In the final series, Pedestals and Rooms, the recovered potential of the contour is fully exploited. The room and its pedestals (including the tables) are the theatre, the frame within which a series of drawings of sculptures are presented. Several sculptures echo the rock forms of the first series. Other objects present themselves as a distortion of one or another such form. One drawing shows only a cloth (a handkerchief, a ghost?) as the most direct variation of the contour in the space. It is perhaps not the most puzzling drawing. Just where the indescribable sculptures—apparently coincidentally—occupy the room, our insight grows into what, together and in poignant fashion, they want to ‘show’: the fearsome desire for domestic order in our contemporary interiors.

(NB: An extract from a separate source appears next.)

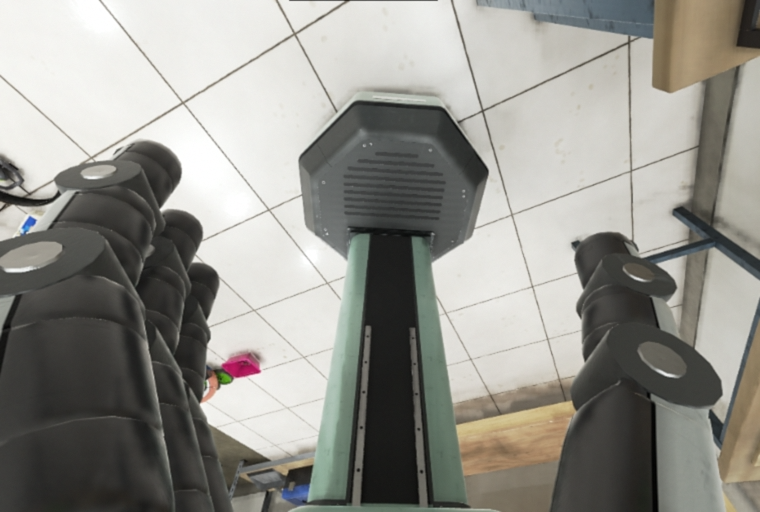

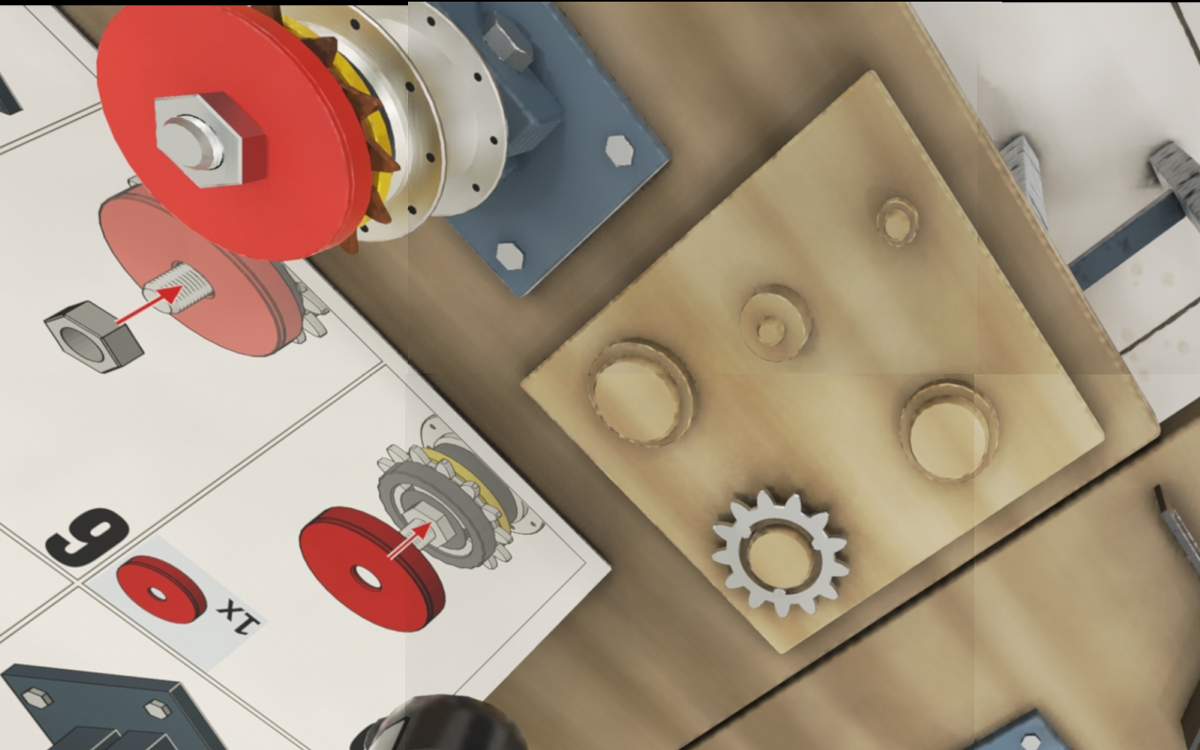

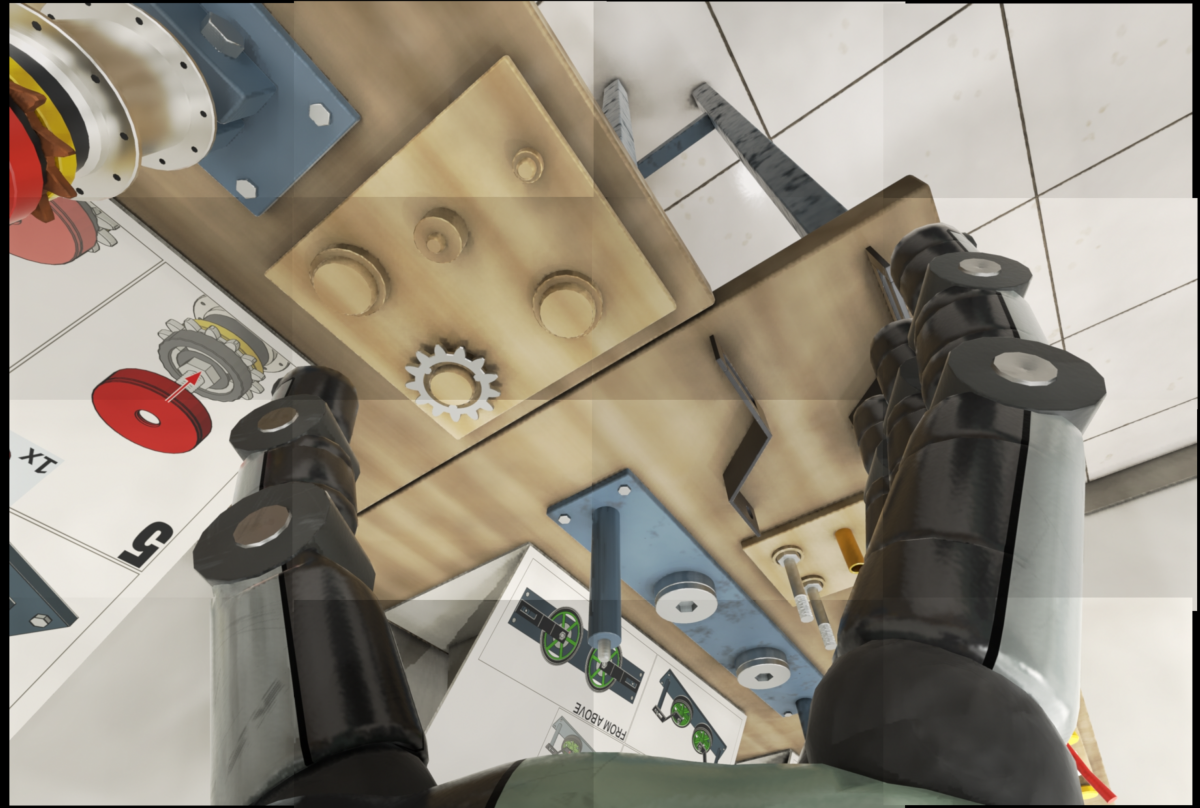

Like a Fremdkorper in the living room, the lost sculpture confronts us with our blind domestication, which despite all our intentions has not made it any easier to survey our world. Strangeness has ultimately become internalized, but it is no less strange for that. The Loch Ness Monster represents what has been left behind in our own interiors of the fragmented debris of our public society. The intangible—the personal mystery—can only be made visible after that which can be described has predetermined the framework.